Cheptegei was attacked Monday at her home in Trans Nzoia County in Kenya. Police commander Jeremiah ole Kosiom told the media that Cheptegei's partner, Dickson Ndiema, bought a can of gasoline, poured it over her during an argument, and then lit her on fire.

Cheptegei was quickly brought to Moi Teaching and Referral Hospital in the city of Eldoret. She arrived fully sedated with burns over 80% of her body. Hospital spokesperson Owen Menach said Thursday that Cheptegei died earlier that morning of multiple organ failures.

Ndiema also sustained burns and is receiving treatment at the same hospital.

Rebecca's father, Joseph Cheptegei, said via the Associated Press that his daughter was "very supportive" and he wants her killer brought to justice.

“As it is now, the criminal who harmed my daughter is a murderer and I am yet to see what the security officials are doing,” he said. “He is still free and might even flee.”

Stats on violence against women, especially intimate partner violence, in Kenya are staggering. According to the government, nearly 34% of Kenyan girls and women aged 15-49 years have suffered physical violence, with that number rising to 41% among married women.
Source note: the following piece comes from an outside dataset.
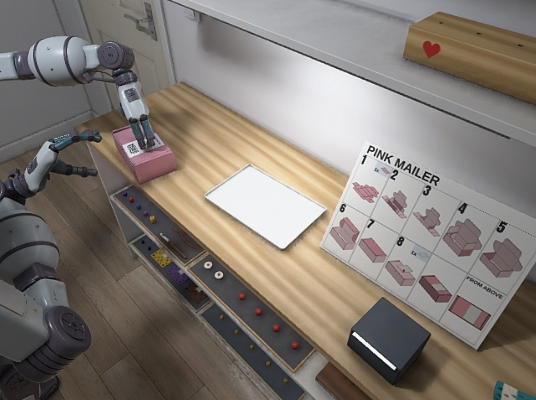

Cheptegei is the third Ugandan female elite athlete since 2021 to have died in an attack from an intimate partner. Up-and-coming runner Agnes Tirop, only 25, was found dead in her home in 2021 from multiple stab wounds. The case is ongoing, but her husband Ibrahim Rotich has been charged with her killing and has pleaded not guilty. In 2022, the decomposing body of Ugandan-born Bahrain runner Damaris Muthee was found at the home of an Ethiopian runner. A postmortem report revealed she was strangled. The Ethiopian runner is the main suspect in her death, but he has not yet been apprehended.

Fellow Ugandan athlete James Kirwa, who visited Cheptegai in the hospital, had wonderful things to say about his close friend, telling the BBC she "was a very affable person. [She] helped us all even financially and she brought me training shoes when she came back from the Olympics. She was like an older sister to me."